First integrase inhibitor approved by European Union Commission

Published: 2-Jan-2008

Merck Sharp & Dohme's Isentress (raltegravir) has been granted a license from the European Union Commission for use in combination with other antiretroviral medicinal products for the treatment of HIV-1 infection in treatment-experienced adult patients with evidence of HIV-1 replication despite ongoing antiretroviral therapy (ART).


Merck Sharp & Dohme's Isentress (raltegravir) has been granted a license from the European Union Commission for use in combination with other antiretroviral medicinal products for the treatment of HIV-1 infection in treatment-experienced adult patients with evidence of HIV-1 replication despite ongoing antiretroviral therapy (ART).

Raltegravir is the first approved integrase inhibitor, a new class of ART that works by targeting the integrase enzyme, which is essential for HIV replication.

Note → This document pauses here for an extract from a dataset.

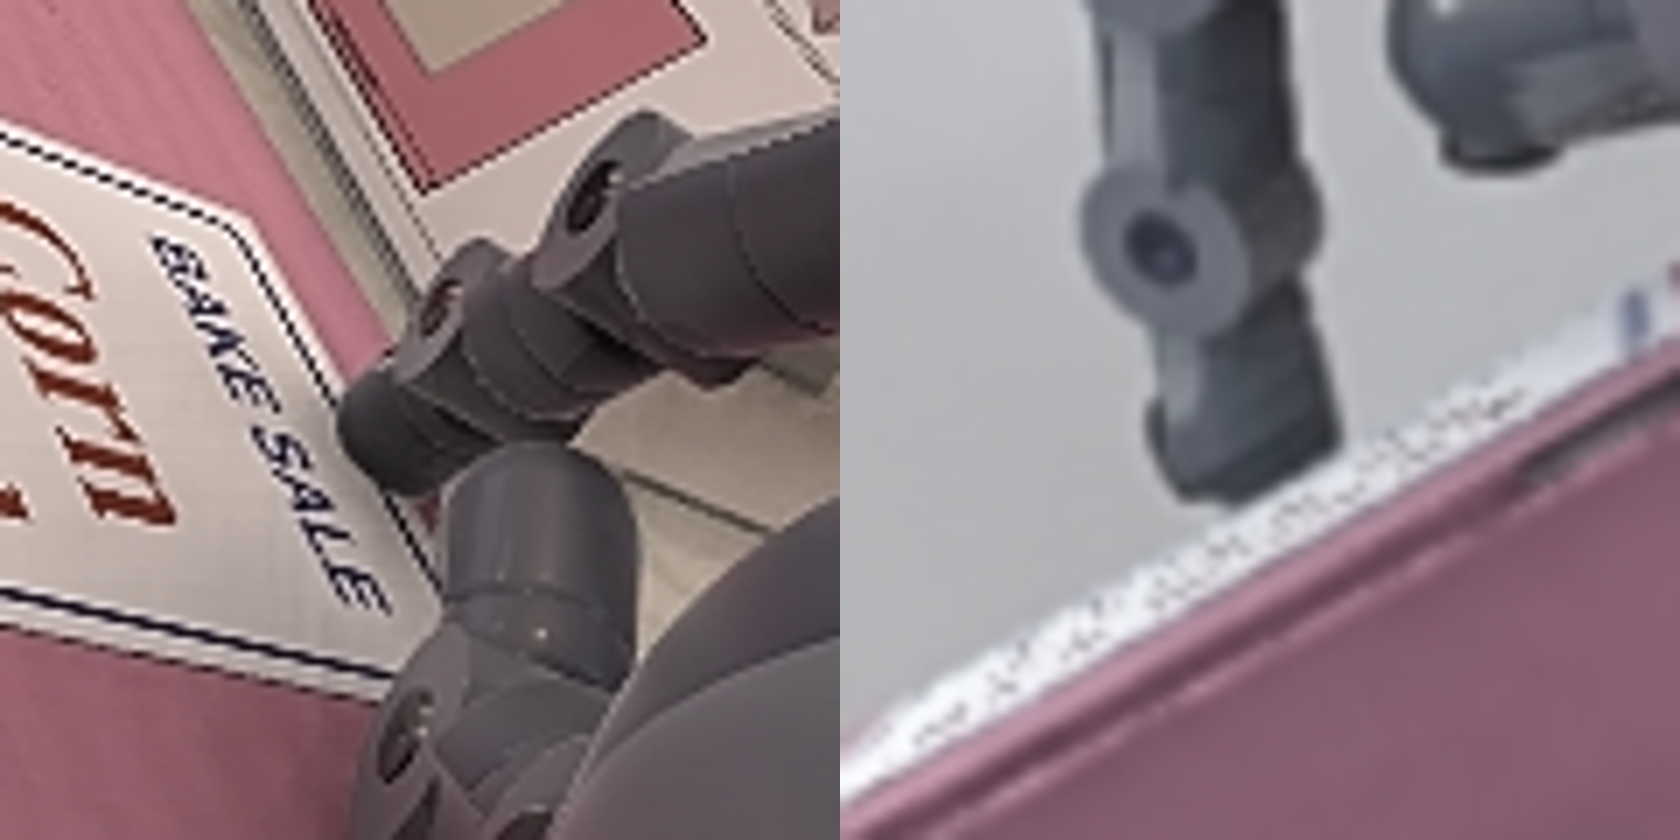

The Commission's decision, reflecting the positive opinion of the European Medicines Agency, was based on efficacy and safety data from two double-blind, placebo-controlled trials of 24 weeks duration in treatment-experienced patients. In these studies raltegravir, in combination with optimised background therapy (OBT), significantly reduced HIV RNA viral load (p<0.001), and significantly increased CD4 cell counts (p<0.001).

The efficacy and safety of raltegravir have not been established in treatment-naïve adult patients or paediatric patients, although studies in these populations are underway.

"Raltegravir is an important new advancement in the treatment of HIV, because it is the first therapy in a new class of drugs that attacks the virus in a completely different way from other available medicines," said Ken Frazier, executive vice president and president, Global Human Health, Merck & Co., Inc.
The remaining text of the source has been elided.